NFL Commissioner Roger Goodell indicated he would maintain a hardline stance against sports betting, despite the possibility that an NFL franchise might relocate to Las Vegas soon.
Goodell told Colin Cowherd in an interview last week that relocating a franchise did not signal a shift for the NFL.
Goodell’s statement comes at a time when NBA Commissioner Adam Silver and MLB Commissioner Rob Manfred have said they would be open to reassessing their sport’s stance on gambling. The chances that New Jersey might win a Supreme Court case and strike down the PASPA sports betting law also did not seem to phase Goodell.
Colin Cowherd Interview
When Colin Cowherd asked Goodell about the upcoming vote on the Oakland Raiders’ potential move to Las Vegas, Commissioner Goodell said, “We’ve seen the changes in the culture around the country in gambling. We’re obviously very sensitive to that, but we’re also going to evaluate the Raiders case on the relocation application in what’s in the overall best interests of the league.”

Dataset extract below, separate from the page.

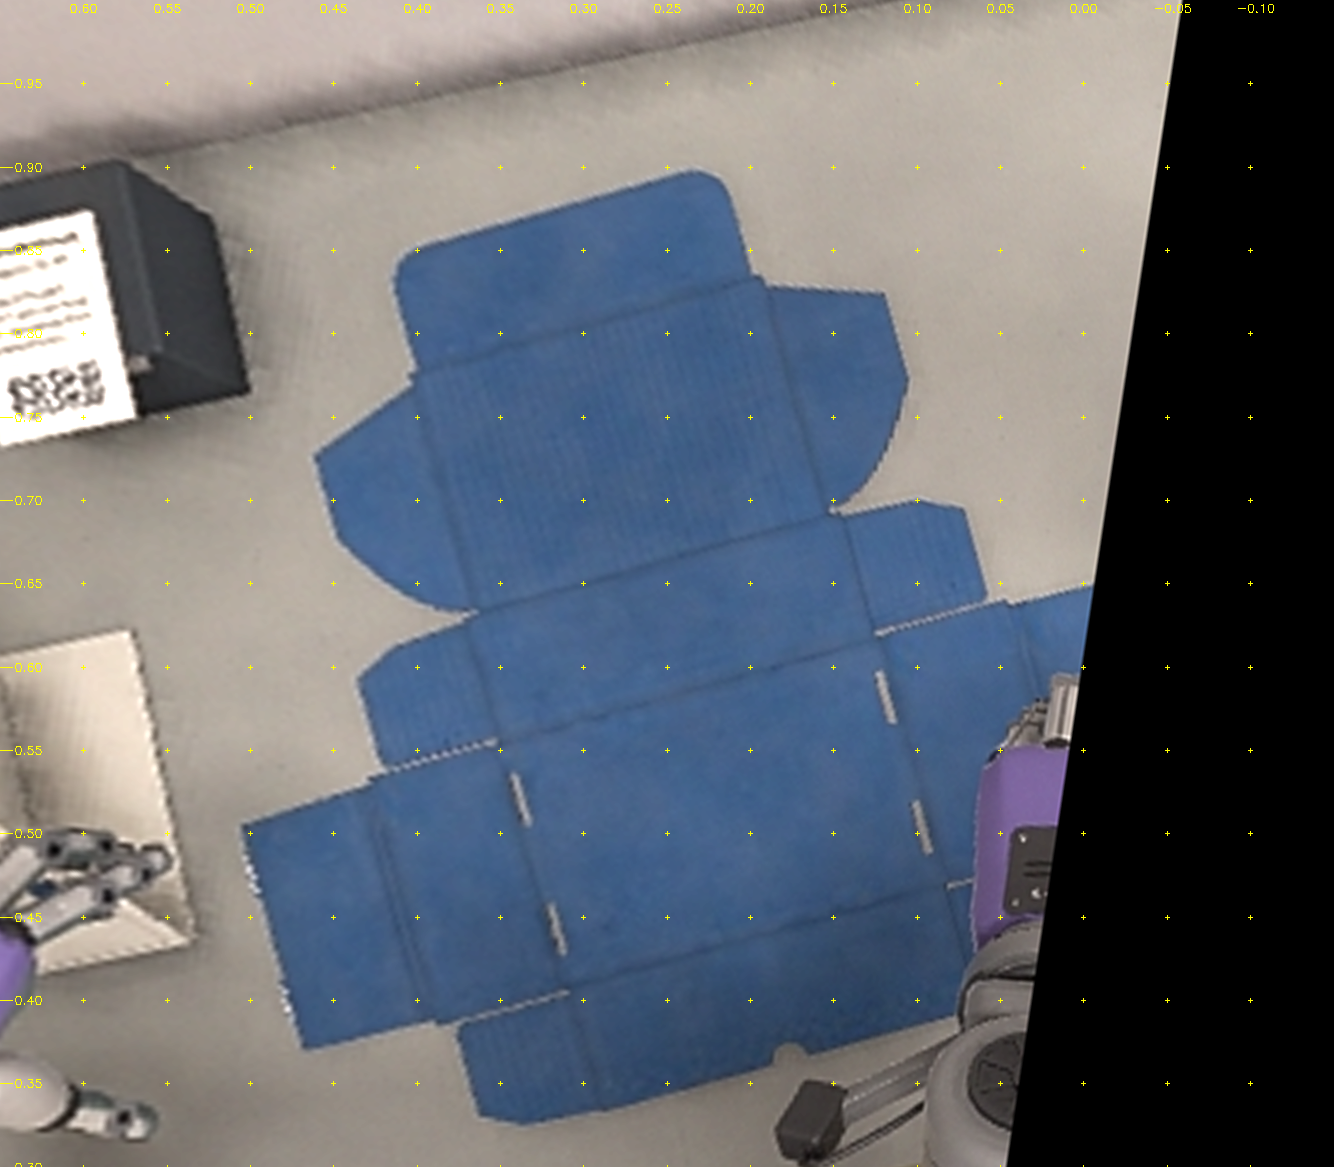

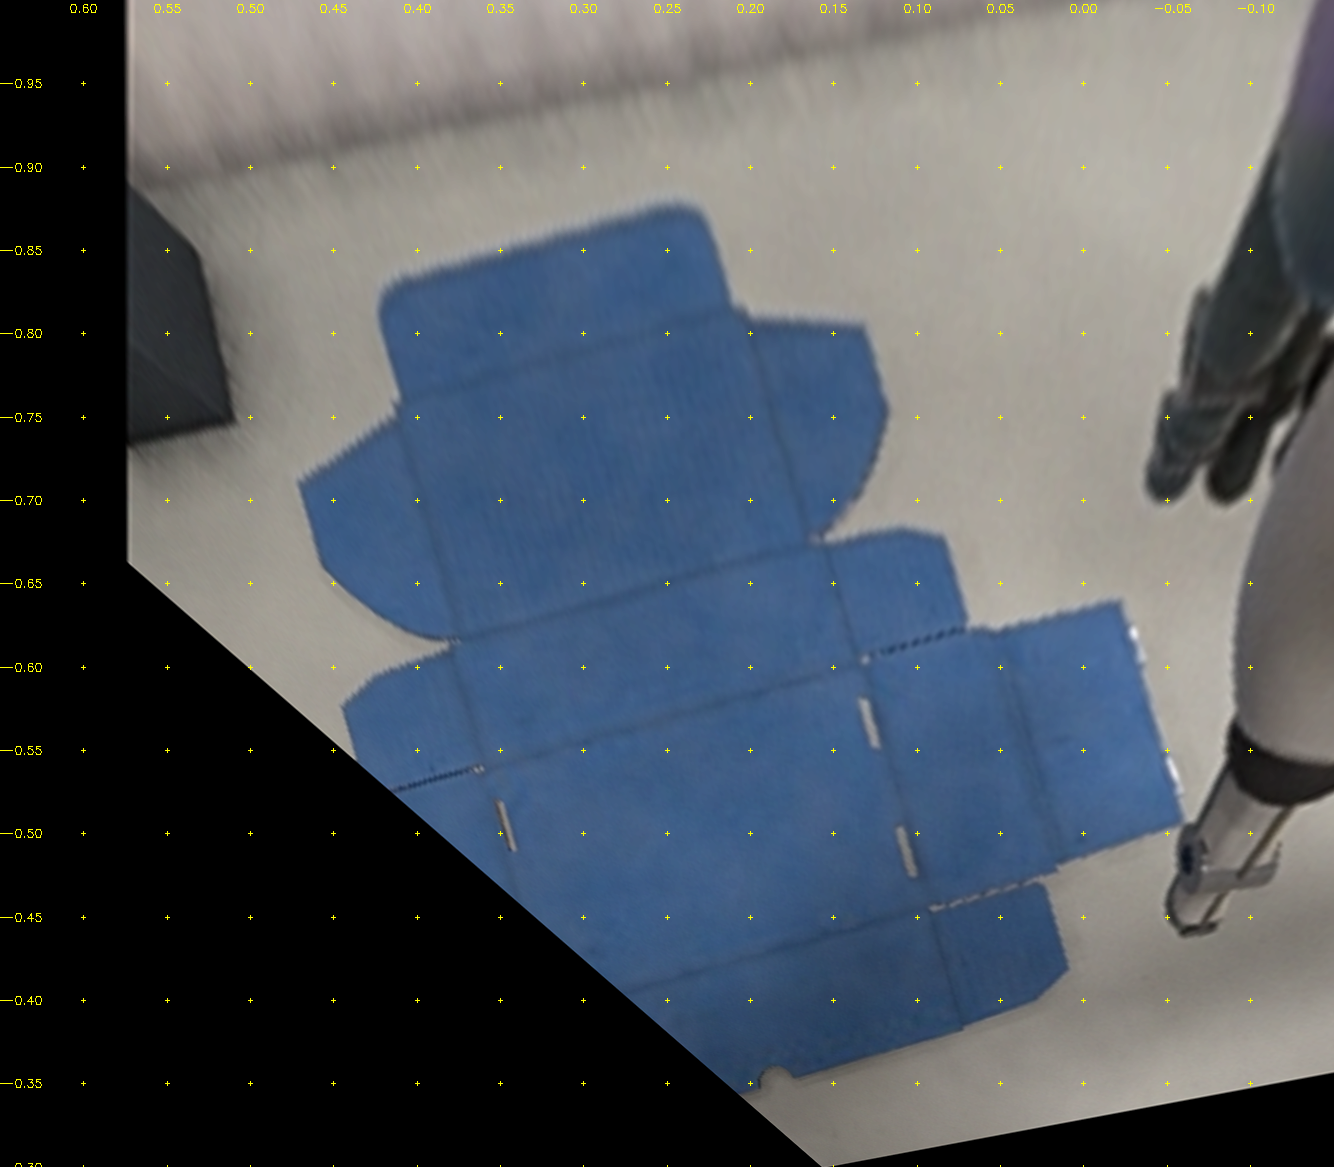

The commissioner sounded a word of warning to those who assume pro football in Las Vegas is a done deal. Goddell added, “But one thing we can’t ever do is compromise on the game. That’s one of the things we’ll do is to make sure the policies we’ve created, if we did in any way approve the Raiders, I don’t see us compromising on any of the policies.”
Las Vegas and Major Sports in the USA
While that is hardly a ringing endorsement of the NFL in Las Vegas, it is a far cry from a generation ago. Even 10 years ago, the consensus opinion was Las Vegas would never be the home to a major pro sports franchise. If a March vote of the NFL ownership goes well, though, then the NFL would join the NHL in relocating a franchise to Sin City.
Traditionally, sports commissioners and the owners they represented did not want a close association with sports betting. They felt even the appearance of a connection would undermine the integrity of the game. The American public had to know that the results were fair and the game were real, so the NFL, NBA, and Major League Baseball took extreme measures to distance themselves from sports gambling.
Traditional Stance towards Sports Betting
That meant punishing athletes who fixed games or bet on their own sport, like Shoeless Joe Jackson and Pete Rose. In 1992, it meant that the leagues lobbied for the Professional and Amateur Sports Protection Act (PASPA), which banned sportsbooks in 46 US states and the District of Columbia. The other four states with sports betting lobbied hard to keep it, so their gaming operations — sportsbooks in Nevada and sports lotteries in Delaware, Montana, and Oregon — were grandfathered into the law.
The point being, the NFL wanted a 50-state ban and took what it could get with PASPA. Since then, American attitudes have changed. As late as 1989, only Nevada and New Jersey had casinos. Tribal casinos now dot the American landscape, which opened the door to the expansion of private-owned casinos and racinos. Lottery gambling has expanded by huge degrees, so now multistate lotteries like Powerball and Mega Millions are offered in 45 states.
Mobile Sportsbooks Changed Everything
Online and mobile sports betting changed attitudes even more. Americans can bet on sports in the privacy of their own homes with their desktop and laptop computers. They can bet on sports with smartphones and tablets anywhere Wi-Fi works. Even though those forms of gambling are banned in the United States, Americans have gotten used to the idea they can gamble on sports at a whim, especially given people’s ability to play daily fantasy sports for real money online.
In the America of 2017, people do not see an NFL franchise in Las Vegas as anything strange. Owners might not have wanted athletes to be in proximity to Las Vegas sportsbooks before, for fear they might gamble themselves. Now, those same athletes could gamble on their smartphone while sitting in the team’s locker room. Excluding Las Vegas from the NFL picture makes little sense anymore.
Roger Goodell’s Real Stance on Sportsbooks
Thus, when the Sheldon Adelson and the taxpayers of Las Vegas agreed to build a $1.7 billion casino, the Oakland Raiders and the NFL ownership had to take the offer seriously. Oakland has all-but-signaled it has no intention to fund such a transformative stadium, so the NFL owners have a decision to make.
In Roger Goodell’s interview with Colin Cowherd, he was staking out a position. He was saying that the NFL was happy to take Nevada’s money to build a stadium, but that was quite separate from the idea NFL owners were supporting legal sportsbooks and an end to the PASPA. Of course, Las Vegas sportsbooks probably agree with Commissioner Goodell, because they would like to maintain their long monopoly of legal sportsbooks in America.